Unit Testing
Why Test The AOT?
Testing the AOT functionality is perhaps the most important area of improvement for our project. The AOT is the backbone of the project, and due to its high level of complexity, it should be tested as thoroughly as possible.
Why Is Testing The AOT Complicated?
Because of the unique nature of the SharpOS project, we have unique conditions under which our AOT must be tested. Because the AOT generates code that has to be booted on a computer or in a computer emulator, conventional unit testing through unit testing suites such as NUnit is not directly possible.
How Does It Work?
For the time being, the closest we can do, is write our individual tests, and then auto-generate a kernel which, when booted, calls each test, and then prints to the screen indication of any test failures. The kernel that is auto-generated to execute the tests is called the “Test Kernel”, and along with the tests that it is auto-generated to execute, is located in /trunk/SharpOS.Kernel.Tests/ of the project’s Subversion repository.
How Are The Tests Written?
Tests can be written in C# or in IL. A test takes the form of a publicly accessible static method, whose name is prefixed with “CMP”, that returns an Int32. (And obviously, the method needs to be on a publicly accessible type.) A test should return 1 for success, and 0 for failure.

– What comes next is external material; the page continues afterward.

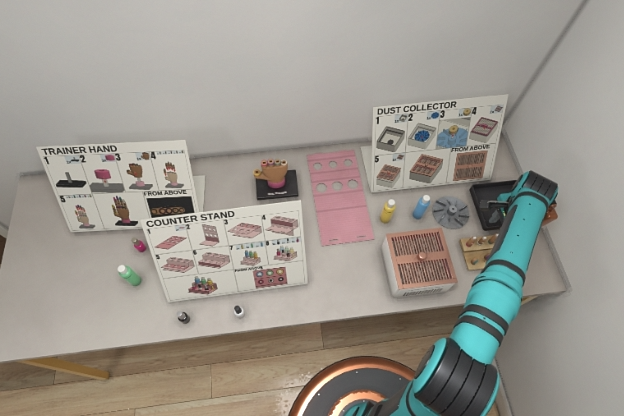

For example, the following C# test checks to make sure addition (of two 32-bit integer constants) is performed properly:
namespace SharpOS.Kernel.Tests.CS {
public class Addition {
public static uint CMP_Int32_Constants ()
{
if ((1+2) == 3)
return 1;
return 0;
}
}
}
Or, if you are brave, in IL:
.assembly extern mscorlib
{
}
.namespace SharpOS.Kernel.Tests.IL
{
.class public auto ansi abstract sealed beforefieldinit Addition extends [mscorlib]System.Object
{
.method public static hidebysig default int32 CMP_Int32_Constants () cil managed
{
.maxstack 3
ldc.i4 1
ldc.i4 2
add
ldc.i4 3
ceq
brtrue ok
ldc.i4 0
ret
ok:
ldc.i4 1
ret
}
}
}
Where Do Tests Go?
Tests written in C# should be placed in /trunk/SharpOS.Kernel.Tests/CS/, and tests written in IL should be placed in /trunk/SharpOS.Kernel.Tests/IL/. The NAnt build script automatically generates a kernel that will call all tests from both of the input assemblies, (one for the C# tests, and one for the IL tests).
The AOT Compiler doesn’t compile my test case at all!
Comment out the code in your test method and make it return 0,
that way we can see that the test fails, uncomment it, and debug it.
I Thought You Said No NUnit!?
There is an NUnit folder because the Test Kernel’s NAnt build script creates an NUnit assembly to wrap all of our tests. This assembly doesn’t serve for actually testing the AOT, but actually for verifying results from running the normal tests. Because NUnit, running on top of Mono or .NET on your normal OS, is pretty standard – any valid test for AOT sanity should always pass in NUnit, even if it unfortunately doesn’t in the test kernel. So if you see a test fail, and the test confuses you, and then you try it out in NUnit and it still fails – then it is probably a bad test!